В сорок четвертом году будто бы лесничий из Ясного нашел в лесу поблизости от охотничьего домика Зарников разлагающуюся женскую голову со светлыми волосами, которую из неглубоко выкопанной могилы разрыла и таскала за собой лисица. Такие слухи народ в наших краях любил больше всего, чем более жуткие и страшные, тем с большим удовольствием их пересказывают. Во время войны много слухов было, и позднее они забылись, но молва об этой женской голове не утихла и после освобождения. В сорок четвертом мы принялись искать этого лесничего в Ясном, но такого человека спустя несколько месяцев не нашли. Зато посадили вечно поддатого крестьянина из Гореньи Васи, который распространял эти слухи по трактирам. Значит, врал. Быстренько ему оформили срок два года за дезинформацию. Больше я его не видел. Да и не верил я ему. Постепенно я стал забывать об этих сплетнях, было много работы, все нужно было поднимать заново.

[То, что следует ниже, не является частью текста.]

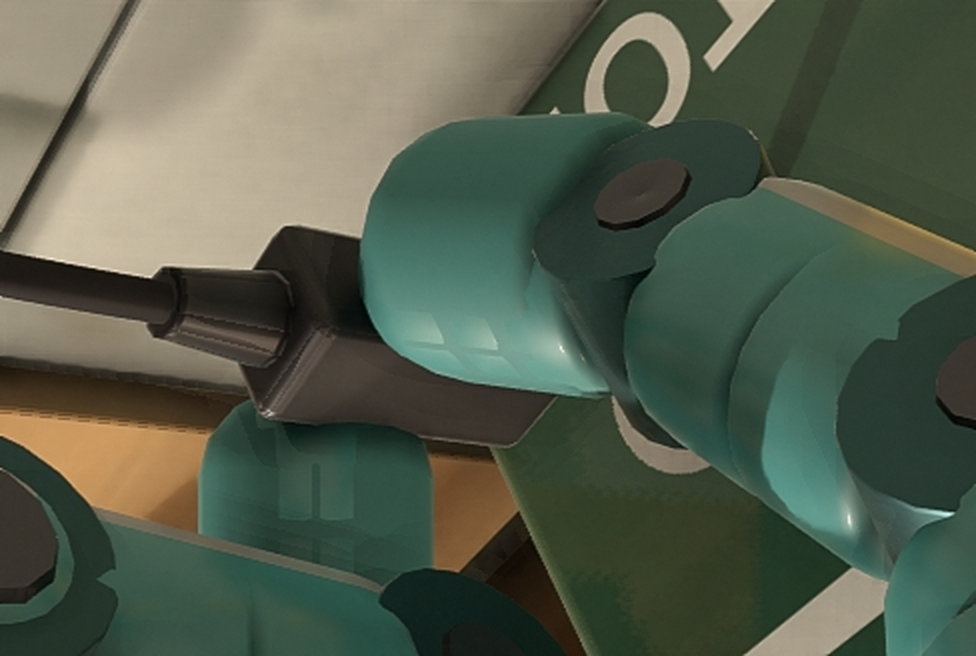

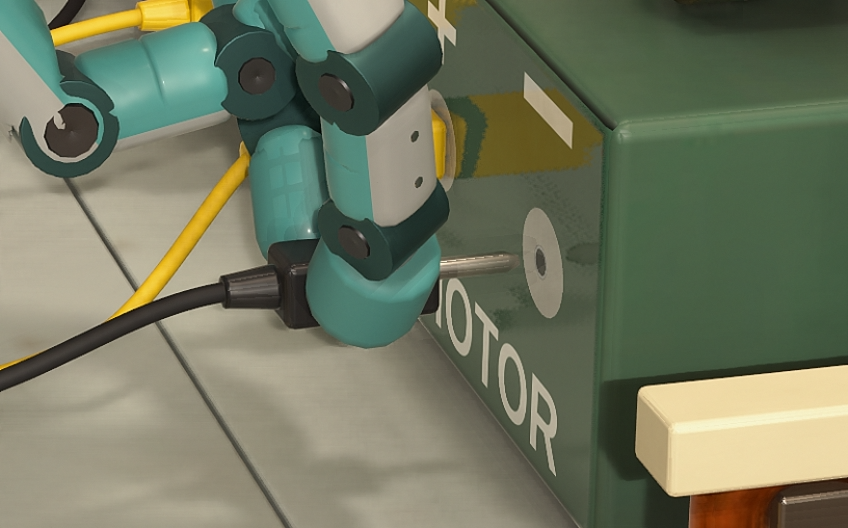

Спустя несколько лет из-за какой-то глупости по новой поднял бучу Богдан, из-за которого снова во весь голос начали говорить о тех событиях. В сентябре пятьдесят четвертого, это было такое время, когда всех нас разметало во все стороны, и мы встречались только по особым случаям, приезжали на поезде в Острожно. Там снова выступал Маршал, как в мае сорок пятого в Любляне. У него была зажигательная речь, народ пребывал в восторге, потом мы ели гуляш из котлов, пили вино и предавались воспоминаниям. На обратном пути Богдан ходил по вагону с плетенкой вина в своих лопатистых руках и хвастался своими наградами. В конце концов, он уселся с компанией молодых людей из наших мест, я видел, как он рассказывает им, а они слушают, широко раскрыв глаза. Такие сцены повторялись еще долго после войны, все хотели знать о нас, как мы боролись, и что нам пришлось пережить. Все бы ничего, если бы только Богдан не пил столько и не нес потом все, что ему заблагорассудится.

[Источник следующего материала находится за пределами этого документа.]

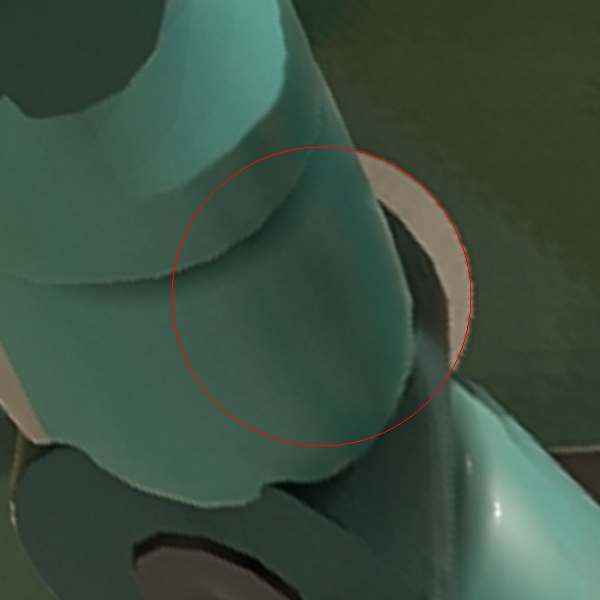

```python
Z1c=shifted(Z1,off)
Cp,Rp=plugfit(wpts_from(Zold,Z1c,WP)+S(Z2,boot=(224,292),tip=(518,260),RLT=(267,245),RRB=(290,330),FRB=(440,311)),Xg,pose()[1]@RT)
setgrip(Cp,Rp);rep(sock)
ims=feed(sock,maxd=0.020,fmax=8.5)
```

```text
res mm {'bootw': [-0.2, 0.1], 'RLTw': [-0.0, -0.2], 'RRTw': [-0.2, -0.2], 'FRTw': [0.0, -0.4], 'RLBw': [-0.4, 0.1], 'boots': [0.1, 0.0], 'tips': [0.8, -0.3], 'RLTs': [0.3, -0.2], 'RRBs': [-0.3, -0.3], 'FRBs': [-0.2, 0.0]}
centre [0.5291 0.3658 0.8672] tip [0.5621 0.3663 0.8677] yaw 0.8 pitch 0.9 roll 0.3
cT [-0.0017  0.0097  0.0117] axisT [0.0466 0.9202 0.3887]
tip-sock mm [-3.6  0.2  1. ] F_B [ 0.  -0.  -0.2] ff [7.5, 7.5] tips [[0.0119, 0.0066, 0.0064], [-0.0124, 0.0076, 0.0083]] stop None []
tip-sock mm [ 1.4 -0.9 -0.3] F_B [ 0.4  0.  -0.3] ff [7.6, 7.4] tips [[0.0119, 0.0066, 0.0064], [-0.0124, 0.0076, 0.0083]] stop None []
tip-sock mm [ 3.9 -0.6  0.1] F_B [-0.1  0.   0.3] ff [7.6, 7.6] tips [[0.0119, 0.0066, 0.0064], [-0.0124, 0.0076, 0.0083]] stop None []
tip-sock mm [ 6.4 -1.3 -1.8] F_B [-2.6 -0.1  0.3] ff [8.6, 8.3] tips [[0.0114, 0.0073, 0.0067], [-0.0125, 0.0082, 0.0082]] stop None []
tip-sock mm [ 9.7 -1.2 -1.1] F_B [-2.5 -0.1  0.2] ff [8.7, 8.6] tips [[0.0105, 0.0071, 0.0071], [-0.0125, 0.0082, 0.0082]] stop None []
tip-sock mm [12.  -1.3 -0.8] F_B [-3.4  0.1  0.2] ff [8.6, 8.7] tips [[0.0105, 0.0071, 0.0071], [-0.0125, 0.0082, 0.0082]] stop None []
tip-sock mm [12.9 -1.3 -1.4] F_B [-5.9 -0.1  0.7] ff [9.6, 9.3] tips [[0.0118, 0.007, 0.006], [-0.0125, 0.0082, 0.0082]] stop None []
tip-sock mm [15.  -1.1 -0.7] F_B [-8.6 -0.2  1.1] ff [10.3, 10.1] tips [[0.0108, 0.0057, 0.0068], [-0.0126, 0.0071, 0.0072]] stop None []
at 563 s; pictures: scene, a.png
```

Через несколько дней ко мне наведался один человек из Любляны, показал удостоверение сотрудника госбезопасности и сказал, что его послал товарищ Петер. Он надеется, что я знаю, кто такой товарищ Петер? Конечно, знаю, еще когда мы сражались, знаю. Мы все знаем товарища Петера. Он спросил, знаю ли я и товарища Богдана, служащего в дорожном управлении. Ну, а как же, пошутил я, много ночей в лесах он прохрапел рядом со мной. Ну, вот об этом и речь, сказал оперативник, товарищ Петер считает, что лучше, если с ним сначала поговорит его соратник, прежде чем мы возьмем дело в свои руки.

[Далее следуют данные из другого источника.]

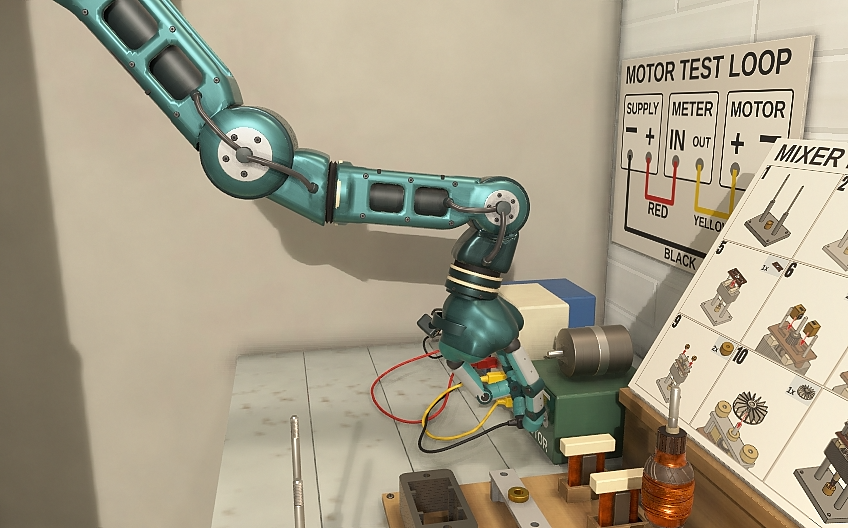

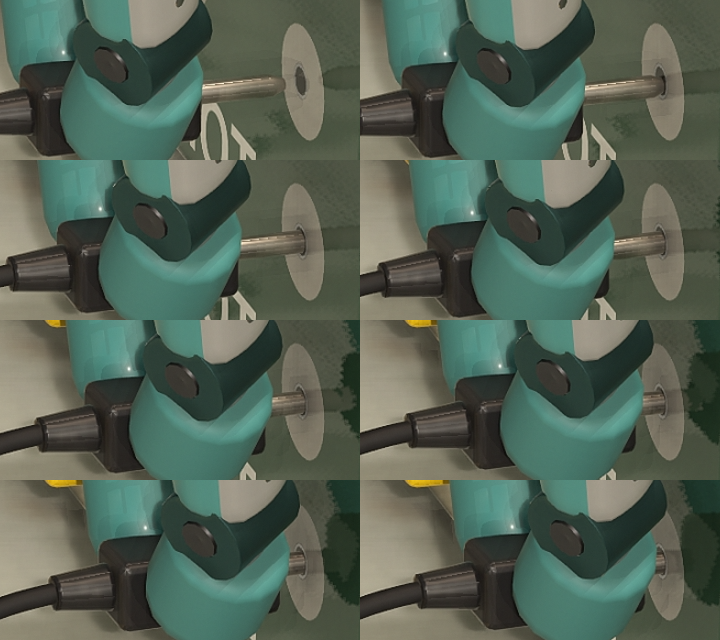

Оказалось, что Богдан этой молодежи в поезде говорил, что зимой сорок четвертого он получил задание ликвидировать одну женщину. В лесу было много снега, и земля промерзла, да и времени не было, чтобы копать довольно-таки длинную могилу. Вот он и сломал женщине ноги, и дело было скоро сделано.
Петер приказал, чтобы я сходил к Богдану и объяснил ему, что не следует глупости говорить и нести околесицу, хорошо бы ему держать язык за зубами. Я сходил к нему и сказал об этом. Он смотрел на меня, моргая своими маленькими глазками. Свои огромные лапы он положил на стол, и мне казалось, что они немного трясутся. Может, оттого что на столе не было ни одного стакана. Я сказал ему, что было бы хорошо, если бы он не только помалкивал, но и поменьше пил. Ну уж это нет, возразил он. Нам слишком досталось в этих проклятых лесах. Это было все, что он сказал. Я не спросил его, правда ли то, о чем он трепался в поезде. Может, мне просто не хотелось слышать ответа.